Kemenangan ini mengakhiri dominasi Thailand yang tak terkalahkan selama lima edisi SEA Games berturut-turut—termasuk kemenangan atas Indonesia di final edisi 2021. Selama 18 tahun, medali emas futsal putra selalu milik Thailand, baik melalui sistem round robin maupun final langsung.
Namun malam itu, skuad asuhan pelatih Hector Souto tampil tanpa kompromi. Indonesia langsung menekan sejak menit awal. Pada menit ke-12, Firman Adriansyah membuka keunggulan lewat penalti setelah Samuel Eko dijegal di kotak penalti. Lima menit berselang, Syauqi Saud menggandakan skor dengan tembakan keras yang tak terbendung, membawa Indonesia unggul 2-0 saat turun minum.
Di babak kedua, dominasi Merah-Putih semakin tak terbendung. Samuel Eko mencetak gol spektakuler dari jarak jauh, sementara Dewa Rizki memanfaatkan kesalahan Thailand saat menerapkan strategi power play untuk menjebol gawang kosong.
Bintang laga ini adalah Ardiansyah Nur, yang mencetak dua gol—termasuk satu tembakan jarak jauh ke gawang kosong saat Thailand kembali menarik kipernya.
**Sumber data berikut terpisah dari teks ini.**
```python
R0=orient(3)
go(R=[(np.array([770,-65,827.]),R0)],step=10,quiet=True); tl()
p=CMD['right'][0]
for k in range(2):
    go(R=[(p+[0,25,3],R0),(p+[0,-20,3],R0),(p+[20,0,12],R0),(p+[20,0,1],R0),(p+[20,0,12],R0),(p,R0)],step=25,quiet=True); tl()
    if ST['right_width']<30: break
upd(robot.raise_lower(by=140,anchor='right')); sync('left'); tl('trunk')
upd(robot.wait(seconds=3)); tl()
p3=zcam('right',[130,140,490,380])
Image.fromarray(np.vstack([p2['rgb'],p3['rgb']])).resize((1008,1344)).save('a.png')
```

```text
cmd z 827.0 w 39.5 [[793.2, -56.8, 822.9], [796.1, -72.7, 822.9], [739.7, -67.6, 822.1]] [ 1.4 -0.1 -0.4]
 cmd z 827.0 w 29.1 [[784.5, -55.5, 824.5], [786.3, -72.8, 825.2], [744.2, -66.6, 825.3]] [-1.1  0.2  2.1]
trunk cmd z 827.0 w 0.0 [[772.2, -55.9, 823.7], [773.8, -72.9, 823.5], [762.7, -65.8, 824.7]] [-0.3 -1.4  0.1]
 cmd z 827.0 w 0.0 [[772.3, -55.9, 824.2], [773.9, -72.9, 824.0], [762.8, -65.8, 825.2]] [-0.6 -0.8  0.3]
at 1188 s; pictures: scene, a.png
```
Satu-satunya gol hiburan Thailand diciptakan oleh Krit Aransanyalak pada menit ke-36, namun tak cukup mengubah jalannya pertandingan.
Hasil ini menjadi puncak perjalanan panjang futsal Indonesia di SEA Games. Sebelumnya, prestasi terbaik hanyalah medali perunggu (2007, 2011, 2013) dan perak (2021). Kini, penantian 18 tahun berakhir manis di bawah sorotan lampu stadion Thailand.
Kemenangan 6-1 bukan sekadar angka—tapi simbol kebangkitan futsal Indonesia menuju level yang lebih tinggi, baik di kawasan maupun di panggung Asia. Dengan generasi pemain muda yang tajam dan taktik yang matang, Timnas Futsal menunjukkan bahwa Asia Tenggara kini punya penguasa baru.